The flat Susan found was everything she could have hoped for except that the owner, Mr Veron, made her nervous. He had explained to her, when showing her around, that he did not normally accept students as tenants since his previous experiences had taught him that they tended to form unruly groups who caused endless problems for other tenants, and for him. However, if she could assure him that she would not be sharing and would not be holding parties, he was prepared, in this instance, to make an exception.

There had been something off-putting about this declaration, some underlying prejudice that the old man sought to imply; but Susan had been unable to resist the suitability of the top floor flat with its kitchen, bedroom, bathroom and study, self-contained behind a substantial front door that would be, if required, a barrier to intrusions from the outside world. She had put aside all misgivings and signed the lease.

Mr Veron lived on the ground floor, and once she had moved in, she saw him only when he called on Sunday afternoons to collect the rent. On his first couple of visits, she still found his manner unsettling. He had a way of throwing out sudden questions in his strange accent – French, she thought, with a hint of Scots – while he counted the cash and entered details in the rent book.

‘What is it that you will study?’

Not looking in her direction.

‘English,’ Susan said.

‘You have favourite writers?’

His tone seemed to Susan more in keeping with interrogation than with polite enquiry.

‘Well. . . I did the Brontë sisters in my last year at school. I liked them, and. . .’

His attention still on the notebook.

‘The borderline between romance and hysteria,’ he said, then looked towards her with what she took to be disapproval. Like a sarcastic schoolteacher, she thought, with his carefully constructed sentences, delivered in that ungainly accent. Or maybe like a character in a radio play. Susan, who had been brought up to be polite to older people, was used to being treated with civility in return. Mr Veron’s apparent indifference troubled her.

Later, when she was alone in the flat, she found herself speculating about his age. Ancient, for sure, but it was hard to be more accurate. Her father had been only 62 when he’d died, but had been ill for a long time, thin and pale and unable to shave himself, so that latterly his face was covered in grey stubble, making him look like some derelict, some old tramp. She was sure Mr Veron was older than that, yet he was tall and held himself erect. He had a full head of thick white hair, and a broad moustache, the rest of his face clean-shaven, a healthy, ruddy colour. When he climbed the stairs, she could hear him coming; not the footsteps of a weary old man, but brisk and steady. She thought about asking him how old he was, but decided that might offend him, giving him cause to be even more curt.

 

***

 

In October, the first term began and soon the crispness of the Edinburgh autumn darkened into winter chill. Susan enjoyed the routines of university, although the solitary habits that she had established as a schoolgirl continued to determine her life.
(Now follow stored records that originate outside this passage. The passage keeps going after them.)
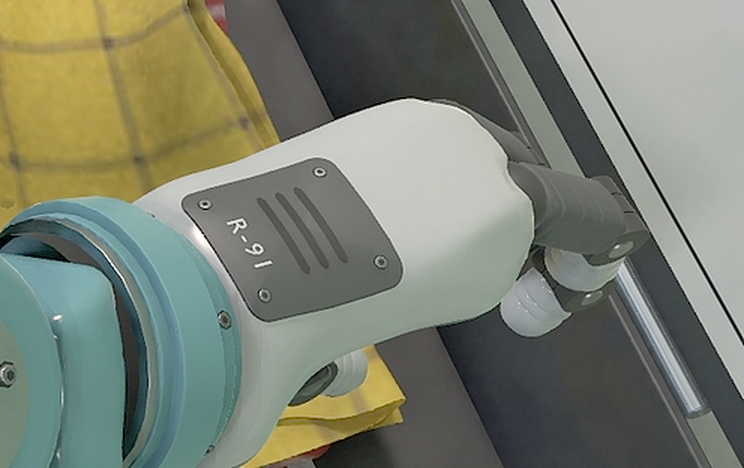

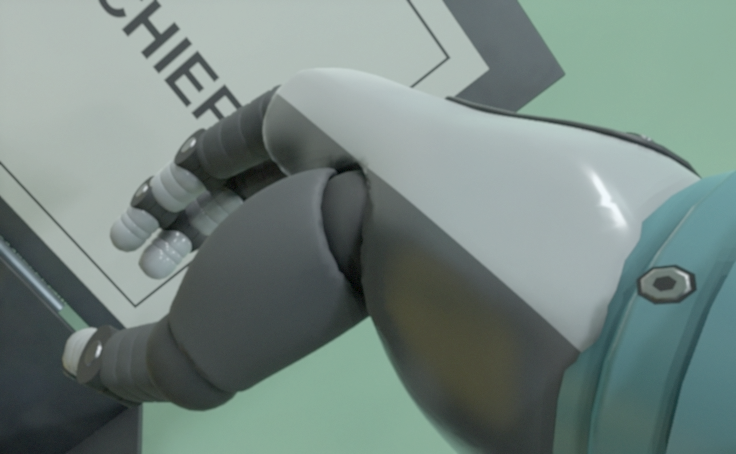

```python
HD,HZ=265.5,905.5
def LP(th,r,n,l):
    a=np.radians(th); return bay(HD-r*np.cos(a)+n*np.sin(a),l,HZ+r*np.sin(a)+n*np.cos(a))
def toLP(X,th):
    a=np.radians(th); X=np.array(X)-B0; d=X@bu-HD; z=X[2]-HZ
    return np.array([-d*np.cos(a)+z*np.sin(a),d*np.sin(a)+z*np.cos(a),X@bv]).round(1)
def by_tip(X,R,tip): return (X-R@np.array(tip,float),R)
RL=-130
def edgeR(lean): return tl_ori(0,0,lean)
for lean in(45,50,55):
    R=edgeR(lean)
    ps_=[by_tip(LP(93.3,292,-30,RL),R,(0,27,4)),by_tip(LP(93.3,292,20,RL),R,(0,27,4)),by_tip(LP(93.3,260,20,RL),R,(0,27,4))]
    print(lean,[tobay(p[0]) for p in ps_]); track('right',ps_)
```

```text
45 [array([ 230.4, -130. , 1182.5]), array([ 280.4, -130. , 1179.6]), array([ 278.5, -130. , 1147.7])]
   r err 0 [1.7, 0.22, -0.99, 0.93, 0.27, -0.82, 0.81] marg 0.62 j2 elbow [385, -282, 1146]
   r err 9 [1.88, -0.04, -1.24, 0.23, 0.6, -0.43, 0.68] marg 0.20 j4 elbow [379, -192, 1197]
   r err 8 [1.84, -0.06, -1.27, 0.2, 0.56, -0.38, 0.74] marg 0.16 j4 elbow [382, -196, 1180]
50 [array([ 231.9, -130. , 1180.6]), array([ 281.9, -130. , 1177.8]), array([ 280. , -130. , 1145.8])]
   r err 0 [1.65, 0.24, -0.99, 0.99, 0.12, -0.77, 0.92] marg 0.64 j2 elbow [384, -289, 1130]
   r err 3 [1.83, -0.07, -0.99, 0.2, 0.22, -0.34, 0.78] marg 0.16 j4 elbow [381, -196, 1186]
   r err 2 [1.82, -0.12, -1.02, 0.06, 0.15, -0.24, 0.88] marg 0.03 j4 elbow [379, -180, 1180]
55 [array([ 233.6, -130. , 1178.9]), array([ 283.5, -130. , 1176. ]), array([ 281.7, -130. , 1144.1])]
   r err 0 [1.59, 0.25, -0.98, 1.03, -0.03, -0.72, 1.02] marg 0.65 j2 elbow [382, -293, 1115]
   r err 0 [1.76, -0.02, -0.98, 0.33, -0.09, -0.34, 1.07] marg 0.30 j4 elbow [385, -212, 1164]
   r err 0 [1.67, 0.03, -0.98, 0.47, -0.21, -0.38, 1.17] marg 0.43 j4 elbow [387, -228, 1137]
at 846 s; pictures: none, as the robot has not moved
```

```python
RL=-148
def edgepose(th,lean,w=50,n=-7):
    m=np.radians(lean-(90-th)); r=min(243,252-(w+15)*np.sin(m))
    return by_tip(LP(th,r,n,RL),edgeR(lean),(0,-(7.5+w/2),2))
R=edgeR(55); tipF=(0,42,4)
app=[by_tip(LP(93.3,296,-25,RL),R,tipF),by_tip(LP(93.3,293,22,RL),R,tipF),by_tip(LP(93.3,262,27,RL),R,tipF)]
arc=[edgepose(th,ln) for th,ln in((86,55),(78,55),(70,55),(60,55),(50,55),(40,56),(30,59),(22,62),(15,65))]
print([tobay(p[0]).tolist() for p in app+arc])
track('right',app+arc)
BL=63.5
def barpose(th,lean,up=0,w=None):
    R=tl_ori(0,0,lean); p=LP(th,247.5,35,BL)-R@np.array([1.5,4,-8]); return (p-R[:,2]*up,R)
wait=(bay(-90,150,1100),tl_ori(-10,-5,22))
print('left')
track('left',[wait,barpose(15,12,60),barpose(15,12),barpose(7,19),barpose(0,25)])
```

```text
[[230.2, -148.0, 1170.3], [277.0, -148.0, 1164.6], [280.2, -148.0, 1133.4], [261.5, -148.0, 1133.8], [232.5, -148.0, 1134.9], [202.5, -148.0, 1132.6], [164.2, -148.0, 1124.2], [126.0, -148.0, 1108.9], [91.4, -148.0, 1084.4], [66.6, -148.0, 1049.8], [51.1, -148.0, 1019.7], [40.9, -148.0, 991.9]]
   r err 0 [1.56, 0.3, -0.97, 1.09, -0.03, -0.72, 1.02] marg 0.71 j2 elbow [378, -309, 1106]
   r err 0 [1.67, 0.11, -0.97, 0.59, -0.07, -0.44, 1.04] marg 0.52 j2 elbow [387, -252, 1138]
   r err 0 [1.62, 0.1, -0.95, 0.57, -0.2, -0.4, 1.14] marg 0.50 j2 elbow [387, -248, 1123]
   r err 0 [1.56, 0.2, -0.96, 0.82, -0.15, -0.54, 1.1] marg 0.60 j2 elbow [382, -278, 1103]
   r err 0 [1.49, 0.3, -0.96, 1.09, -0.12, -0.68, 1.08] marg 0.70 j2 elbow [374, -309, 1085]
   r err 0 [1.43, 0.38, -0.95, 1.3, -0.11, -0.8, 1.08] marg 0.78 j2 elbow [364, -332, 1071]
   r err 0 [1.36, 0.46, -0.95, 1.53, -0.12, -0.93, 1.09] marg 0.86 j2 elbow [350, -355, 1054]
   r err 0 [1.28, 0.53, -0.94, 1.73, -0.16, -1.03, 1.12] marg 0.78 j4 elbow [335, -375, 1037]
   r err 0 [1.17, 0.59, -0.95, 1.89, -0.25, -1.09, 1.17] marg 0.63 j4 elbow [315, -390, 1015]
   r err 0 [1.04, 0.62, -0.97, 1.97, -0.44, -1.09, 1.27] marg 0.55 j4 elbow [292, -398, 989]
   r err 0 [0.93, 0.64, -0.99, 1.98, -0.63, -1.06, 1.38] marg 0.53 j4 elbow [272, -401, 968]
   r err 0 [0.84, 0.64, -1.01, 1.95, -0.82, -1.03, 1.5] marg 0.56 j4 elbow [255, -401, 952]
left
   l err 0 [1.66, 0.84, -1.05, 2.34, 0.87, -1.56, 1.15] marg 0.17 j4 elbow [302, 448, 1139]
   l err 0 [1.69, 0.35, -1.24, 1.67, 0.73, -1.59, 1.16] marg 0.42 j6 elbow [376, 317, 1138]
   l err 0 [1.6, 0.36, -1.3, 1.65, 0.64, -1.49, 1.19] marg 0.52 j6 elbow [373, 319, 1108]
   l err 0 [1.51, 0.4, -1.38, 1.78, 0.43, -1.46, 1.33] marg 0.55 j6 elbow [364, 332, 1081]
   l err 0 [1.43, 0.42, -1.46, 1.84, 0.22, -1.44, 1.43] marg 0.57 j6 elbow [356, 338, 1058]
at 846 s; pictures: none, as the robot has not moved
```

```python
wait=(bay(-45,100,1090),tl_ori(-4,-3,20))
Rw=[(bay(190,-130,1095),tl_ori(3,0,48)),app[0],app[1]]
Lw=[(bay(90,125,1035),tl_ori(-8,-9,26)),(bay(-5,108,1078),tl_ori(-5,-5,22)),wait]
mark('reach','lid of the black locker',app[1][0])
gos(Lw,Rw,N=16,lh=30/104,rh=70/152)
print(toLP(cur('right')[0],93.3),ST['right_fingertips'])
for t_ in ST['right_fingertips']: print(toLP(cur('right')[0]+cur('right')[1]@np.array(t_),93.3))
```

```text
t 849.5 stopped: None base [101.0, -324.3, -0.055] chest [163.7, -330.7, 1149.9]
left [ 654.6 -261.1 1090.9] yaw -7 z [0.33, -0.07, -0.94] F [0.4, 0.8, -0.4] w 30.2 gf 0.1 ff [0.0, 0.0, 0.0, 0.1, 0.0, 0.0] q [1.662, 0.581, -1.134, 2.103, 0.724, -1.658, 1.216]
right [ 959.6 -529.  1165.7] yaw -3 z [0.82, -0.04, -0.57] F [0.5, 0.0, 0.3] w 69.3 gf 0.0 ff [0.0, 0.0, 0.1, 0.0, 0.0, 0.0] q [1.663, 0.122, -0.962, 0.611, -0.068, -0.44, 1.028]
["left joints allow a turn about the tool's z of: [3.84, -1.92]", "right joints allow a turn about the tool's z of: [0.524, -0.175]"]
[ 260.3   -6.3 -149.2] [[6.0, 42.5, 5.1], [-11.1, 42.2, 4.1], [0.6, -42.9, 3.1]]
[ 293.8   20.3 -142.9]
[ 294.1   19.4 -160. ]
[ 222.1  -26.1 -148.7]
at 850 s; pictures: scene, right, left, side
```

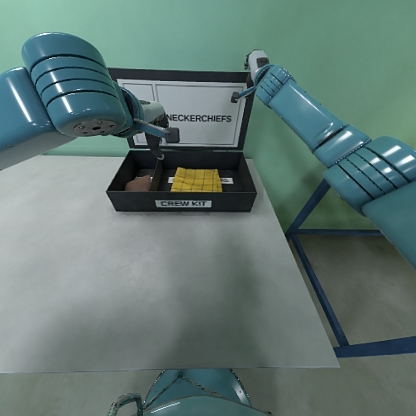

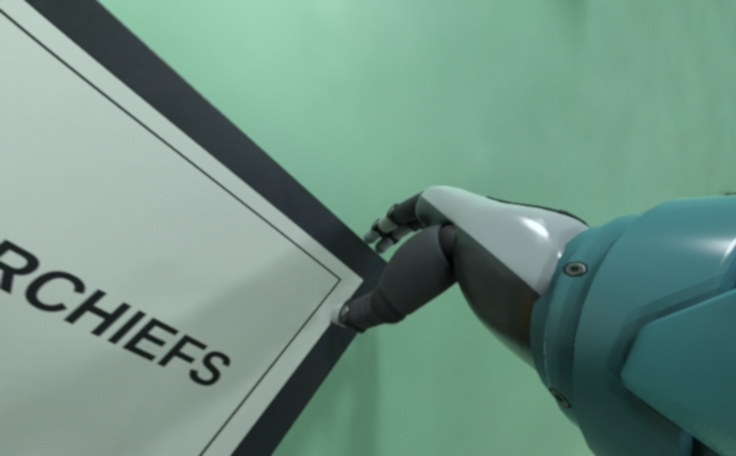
In an environment dominated by her father’s illness and her mother’s constant anxiety, Susan had drawn inwards, finding in her school studies a way of escaping from the tensions of home and the senseless obsessions of her contemporaries. She had managed to maintain a kind of distant familiarity with fellow pupils, but was close to no one. She wished to play no part in the rebellion of youth; she was glad not to have attracted the notice of boys, whose loud and constant clamouring for attention was an irritation and worry to her. The fact that this made her an object of pity or ridicule did not unduly concern her.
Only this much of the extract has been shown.